We marched 200 metres and stopped in a clearing. Two SS officers were there and gave orders to the SS men. Further on about one hundred Sonderkommando men were pushing platforms of 3m by 2m mounted on wheels [along a narrow gauge railway, linking the two gas chambers of Bunker 1 with the first graves of the Birkenwald] and on these platforms there were corpses lying one on top of the other. They put them in front of graves about 20m long, 3m wide and 2.50m deep.
There were about ten graves ready to receive the martyrs. Parallel to these open graves there were some that had been covered with earth and these extended over about 300 metres. It could not have been long since they were covered over. On the earth in places there were trickles of light coloured decomposed fat mixed with blood. After receiving orders, the Capos split us into groups. Some of our comrades took picks and shovels and jumped into the graves. As for me, I went with other comrades to join the Sonderkommando to transport the corpses like them. The men of the Sonderkommando received us with stone throwing and called us all sorts of names. They laughed and amused themselves like criminals, making themselves accomplices of the SS to please them. Basically, it was that, the nazi regime... all of a piece.
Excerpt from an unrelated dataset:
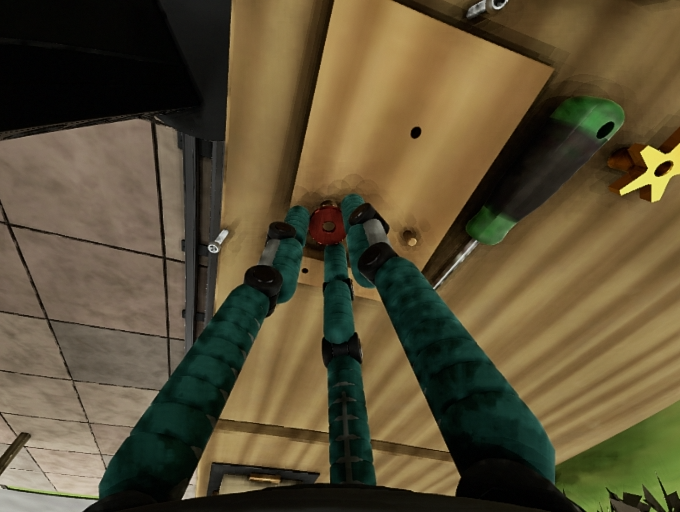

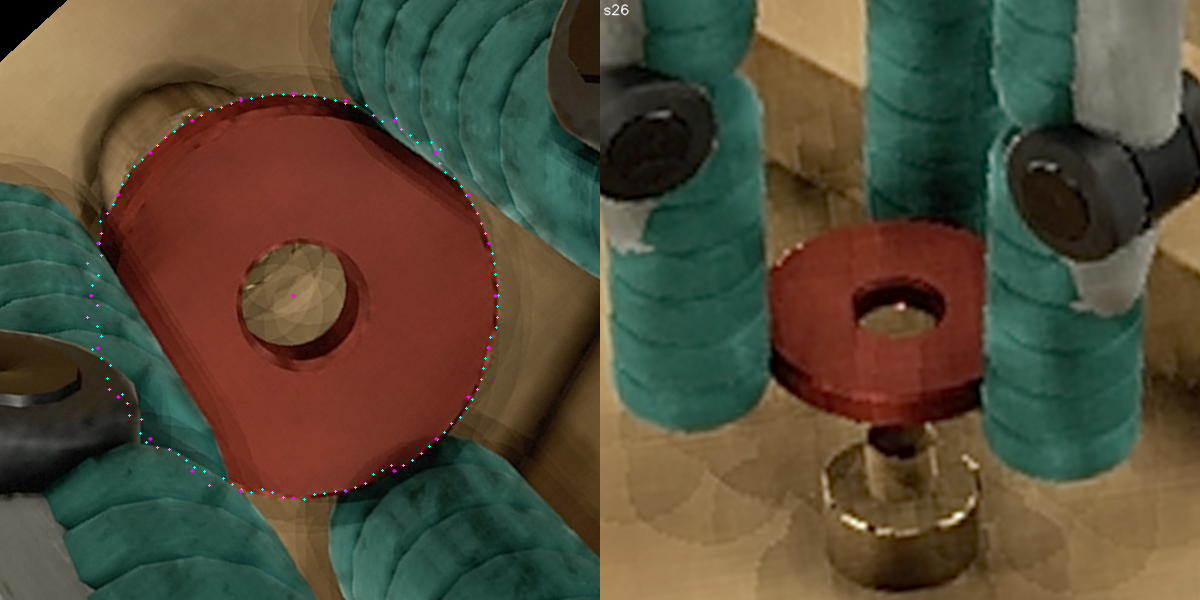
In this Kommando, the Capos, the SS and the Sonderkommando all hit us, and threw us on the heaps of bodies to laugh at our fear. The SS fired on us and every day we had to take to assassinated comrades back to the camp to be counted at the evening roll call.
At midday the Sonderkommando ate separately and we ate far from them, almost a double ration and a few potatoes. There was also a distribution of bread from a convoy, stale and even mouldy. Some comrades exchanged non-mouldy bread for mouldy in order to have a bigger quantity. Little pools of water formed in the graves and as we were very thirsty, we quickly jumped down and lapped up the water and climbed out again very fast. We were reduced to the state of animals...
One morning, we had hardly arrived and were getting ready to pick up the picks and shovels, when an SS who was waiting for us ordered the guards to keep marching and to follow him. We crossed the entire clearing and took the track along which the wagons arrived...
We arrived in another clearing. There were two big concrete blocks [the buildings known as «Bunker 1» ] at least 20m wide and perhaps as many long. Near these blocks there were three mountains of bodies. One of men, one of women and one of children under ten.
The Sonderkommando men received us as on previous occasions with stone throwing and abuse. We stopped in front of the big heaps of corpses and the Capos made us understand that we had to load the corpses on the wagon platforms and transport them to the empty graves. We rushed to the wagons and started working like mad... for what mattered most was to get away from the gas chambers...
One morning, the doors of the Bunkers, as they called them, were open. I noticed that there were shower heads and along the walls clothes hooks. I remember that a comrade made signs to me to make me understand that we should never look in that direction, which meant also, «if you don't want to be shot at by a sentry, don't look.. In fact I saw that all the comrades were working with their backs to the Bunkers to avoid giving even the slightest glance towards the two extermination Bunkers...
One day, arriving at work, I saw electricians installing lamp posts by the empty graves and fitting big lamps. I immediately realised that there were also going to be night shifts...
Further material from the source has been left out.